災害救援活動の効率化はその準備状況に大きく依存します.それゆえ,より効率的な資源活用をしつつ,十分な備えのある計画を行えれば救援できる人命を増やせます.将来の災害へ備えるために,人道援助ロジスティクスの特徴を理解する必要があります.人道援助ロジスティクスを複雑にする要因は,1)多数の異種関係者(被害者,NGO,政府機関,民間セクター,個人支援者),2)救援活動の異なる段階,3)個別の支援要求(物資,人的支援を含む)の3点と言えます.このすべての複雑な要因は,より効率的で,より早く,より信頼性が高い支援をするためには,費用を度外視してでも,人道援助ロジスティクスの計画・運用全体の考慮に入れなければなりません.
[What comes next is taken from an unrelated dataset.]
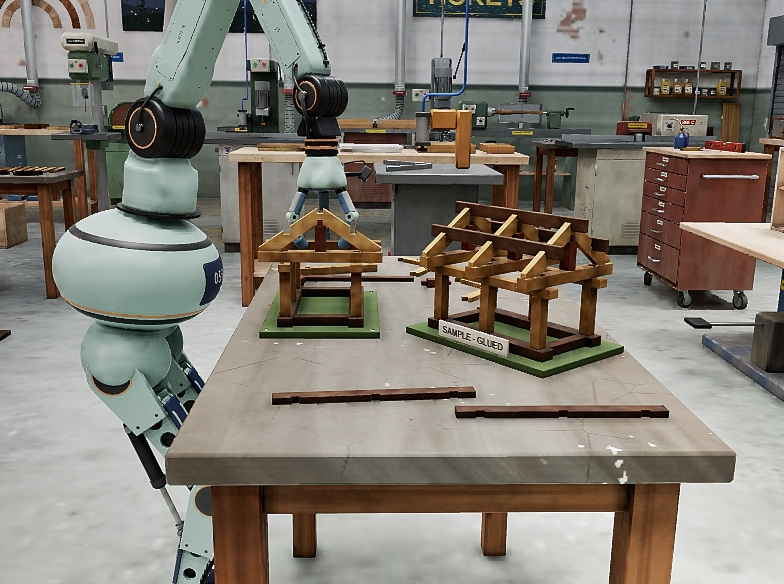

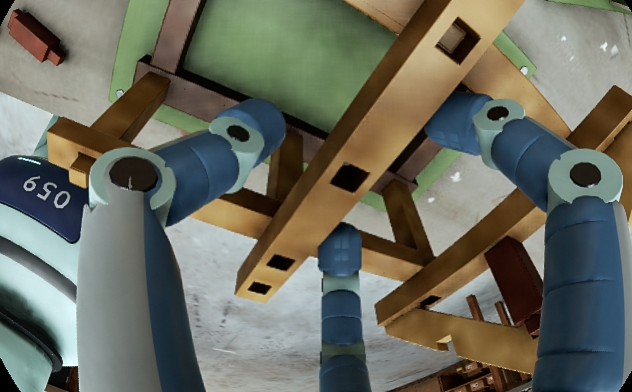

人道援助ロジスティクスの分野に携わる者は関係者間の協力の欠如を問題視します.被災者に物資やサービスを提供する支援者(政府や非政府組織,物流会社や個人支援者を含む)は,被災者に真に有用な物資を,必要なときに,必要な量だけ,必要な場所に提供しなければなりません.そのために,政府と非政府機関は,提供する支援の重複を避けるために調整する必要があります.そのとき,物流会社(車両,機械,訓練を受けたスタッフなど)の持つ多くの物流支援の仕組みは非常に有用で,救援活動が非常に向上します.

効率的で機能的な人道援助ロジスティクスの実現には,全ての関係者の深い関与や調整が重要になります.